We were turning out 65 half-hours for the first season of "Animaniacs." At the same time, the division was making "Taz," "Batman," and wrapping up the last "Tiny Toon Adventures."
In the midst of this frenzy, there was only a single executive: Jean MacCurdy.
Jean let the producers run their shows while she ran the division. She trusted them and believed a person with passion for a series might turn out a better product than, say, a committe removed from the creative process.
Jean MacCurdy had been at Hanna-Barbera before coming to Warner Brothers in 1989 to be the "Executive in Charge of Production" for the WB TV Animation division; according to writer-producer Tom Ruegger, she was the one who convinced the WB higher-ups and Steven Spielberg that they could do "Tiny Toons" in-house instead of outsourcing it to another company. I've heard good and bad things about her stewardship of the animation division, as with every executive, but in general, what she did at WB was what executives are supposed to do: find talented people, put them to work on the right projects, and let them do their thing (within reason, budget, and network demands). Most famously, she convinced WB to let her put two youngish "Tiny Toons" artists, Bruce Timm and Eric Radomski, in charge of the "Batman" series.

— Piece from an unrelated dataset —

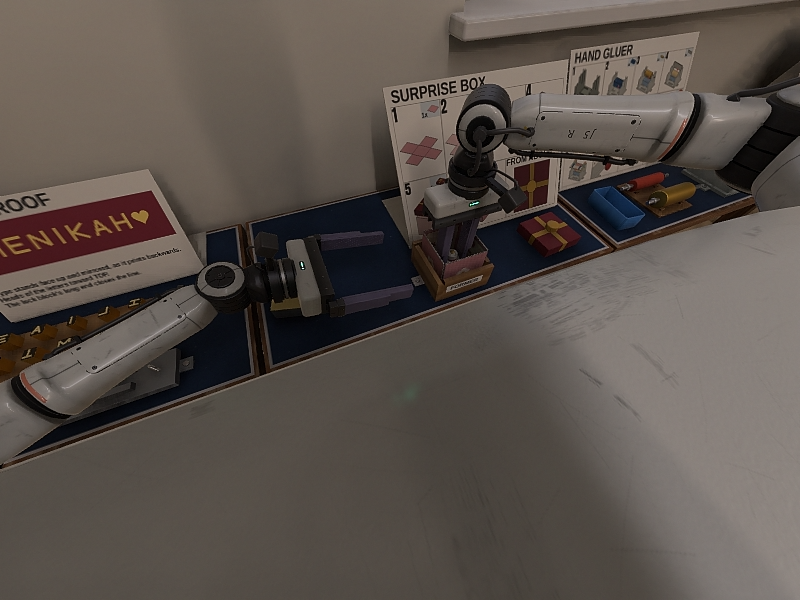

McCann also pinpoints when it all started to go wrong -- as I've said before, it was when Warner Brothers started its own network and moved all its animated shows there:
In time, the WB gobbled up the division. Kids WB spun away from Jean to become its own entity with executives over her. Jean finally stepped down as division president in 2001.

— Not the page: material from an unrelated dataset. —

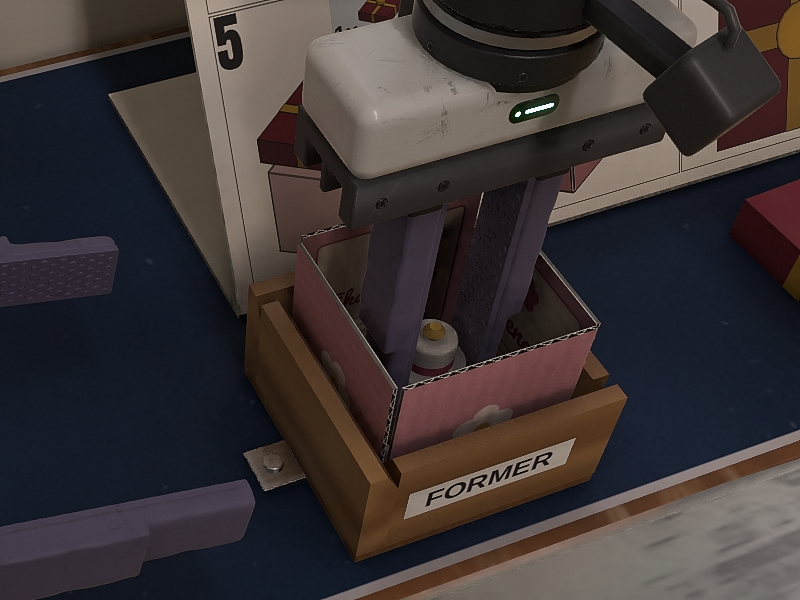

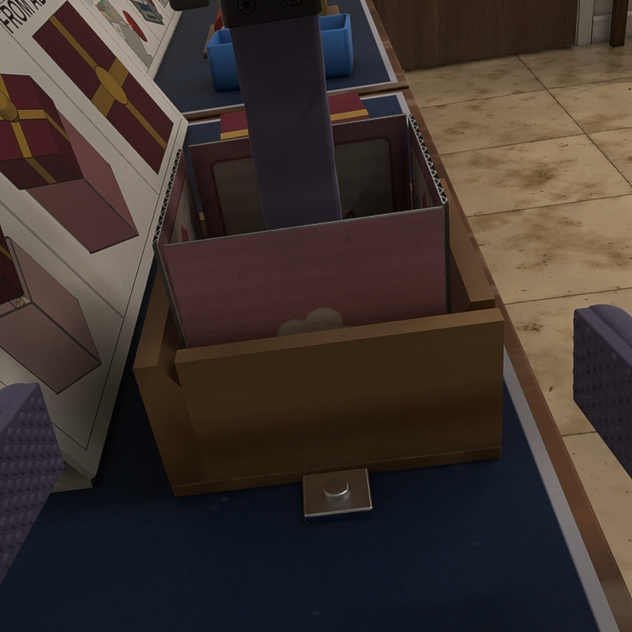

But for a time, there was no place like Warners.
The move to the WB wasn't all bad; there was less censorship than on Fox, so "Batman" and "Superman" occasionally got to kill people off and the comedy shows could get a bit more suggestive. But the WB network President, Jamie Kellner, didn't like cartoons that appealed to older audiences (it made them harder to sell to advertisers whose products were aimed only at very young kids), and kept cancelling older-skewing cartoons and pushing for the remaining shows' content to be youth-ified. And so we got Pinky and the Brain moving in with Elmyra; Batman and Superman stopped in favour of "Batman Beyond" (which was good, but was made specifically because the WB demanded a Batman show about a kid rather than an adult); Freakazoid! getting cancelled after only 24 episodes.
And with the animation division being folded into the WB network, the animation division ran into the problem which the Looney Tunes ran into on Cartoon Network: because the division was only able to produce cartoons for that network and that network alone, they were in big trouble once the network execs decided they'd rather show "Pokemon" instead.

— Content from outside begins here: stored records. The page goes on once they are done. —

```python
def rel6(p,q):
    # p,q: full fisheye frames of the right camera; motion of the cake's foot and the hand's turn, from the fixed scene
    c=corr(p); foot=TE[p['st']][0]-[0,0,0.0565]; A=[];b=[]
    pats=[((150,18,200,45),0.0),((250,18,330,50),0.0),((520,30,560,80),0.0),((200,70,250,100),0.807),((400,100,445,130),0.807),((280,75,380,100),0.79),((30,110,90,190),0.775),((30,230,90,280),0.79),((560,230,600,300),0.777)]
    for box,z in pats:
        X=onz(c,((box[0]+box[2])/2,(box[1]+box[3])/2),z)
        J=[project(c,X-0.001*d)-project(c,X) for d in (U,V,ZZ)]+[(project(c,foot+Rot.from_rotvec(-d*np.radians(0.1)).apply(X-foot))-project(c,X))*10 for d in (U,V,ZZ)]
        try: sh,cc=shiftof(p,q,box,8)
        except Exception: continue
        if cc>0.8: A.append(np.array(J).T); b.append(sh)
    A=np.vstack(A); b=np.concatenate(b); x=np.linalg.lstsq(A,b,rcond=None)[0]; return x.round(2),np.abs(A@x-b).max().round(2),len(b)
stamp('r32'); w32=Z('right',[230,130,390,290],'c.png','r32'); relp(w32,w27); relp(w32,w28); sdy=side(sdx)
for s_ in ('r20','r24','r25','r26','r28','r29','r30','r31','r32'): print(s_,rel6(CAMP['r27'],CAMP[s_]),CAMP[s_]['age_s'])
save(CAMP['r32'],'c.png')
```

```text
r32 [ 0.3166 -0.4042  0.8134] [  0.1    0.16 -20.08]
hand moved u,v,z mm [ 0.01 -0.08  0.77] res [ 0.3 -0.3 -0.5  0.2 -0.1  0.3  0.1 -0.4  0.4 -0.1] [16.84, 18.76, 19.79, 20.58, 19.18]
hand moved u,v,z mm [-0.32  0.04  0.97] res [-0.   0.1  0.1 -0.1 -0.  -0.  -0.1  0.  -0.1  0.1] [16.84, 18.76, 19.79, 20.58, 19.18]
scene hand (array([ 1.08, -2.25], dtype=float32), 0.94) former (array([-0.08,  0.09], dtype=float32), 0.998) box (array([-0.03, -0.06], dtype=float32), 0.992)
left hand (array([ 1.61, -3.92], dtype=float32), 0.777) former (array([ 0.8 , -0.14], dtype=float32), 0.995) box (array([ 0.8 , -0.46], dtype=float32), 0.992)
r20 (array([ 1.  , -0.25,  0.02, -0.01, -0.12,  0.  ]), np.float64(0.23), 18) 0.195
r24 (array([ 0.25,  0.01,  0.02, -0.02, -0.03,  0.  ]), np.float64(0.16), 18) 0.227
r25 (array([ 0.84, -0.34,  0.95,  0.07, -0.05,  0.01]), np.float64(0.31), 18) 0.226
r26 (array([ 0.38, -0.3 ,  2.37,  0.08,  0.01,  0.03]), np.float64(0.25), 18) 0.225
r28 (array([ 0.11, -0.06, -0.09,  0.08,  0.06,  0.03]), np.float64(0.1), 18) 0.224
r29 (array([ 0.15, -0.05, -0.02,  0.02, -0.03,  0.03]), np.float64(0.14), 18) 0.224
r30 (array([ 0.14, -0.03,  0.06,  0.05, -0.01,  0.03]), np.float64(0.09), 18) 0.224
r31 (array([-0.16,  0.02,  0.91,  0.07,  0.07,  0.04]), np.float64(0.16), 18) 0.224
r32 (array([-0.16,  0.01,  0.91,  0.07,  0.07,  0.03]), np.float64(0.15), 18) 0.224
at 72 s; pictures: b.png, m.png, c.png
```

Here's a skit John McCann wrote for "Freakazoid!", about the adventures of a superhero called The Huntsman -- a hero whose show has an incredibly long introduction but almost nothing after that (a spoof of those '60s shows, like "The Incredible Hulk," that would bookend a very short segment of new animation with two versions of the show's theme song):
Nice piece.
ReplyDeleteI'd take issue with one thing John had to say, though: "Tiny Toons" was well and truly finished before "Animaniacs!" was in any kind of real, active production. In fact, WB--under Jean, surely one of the most artist-friendly execs ever in TV animation--did the unprecedented move of retaining the entire animation art staff of TTA after those shows were completed and shipped; we were all employed full time, at full pay, and all assigned to development of what would become Animaniacs! for many gainful months. There wasn't any crossover of shows--there couldn't be, as with the exceptions of the move of Timm, Radomski and a few of their handpicked colleagues to "BTAS" and Art Vitello taking what had been his TTA crew to develop "Tazmania", the rest of the Animaniacs crew were the same people as the TTA crew. The artists, btw, had what is in my opinion an much undersung role in the development of all the Animaniacs characters; while some, like Sherri Stoner's "Slappy Squirrel", emanated from the writers and producers, and certainly the writers worked intensely on the series, so did all the artists--from directors down to the prop designers--contributing character ideas, gags, story plots, and, of course, all the designs.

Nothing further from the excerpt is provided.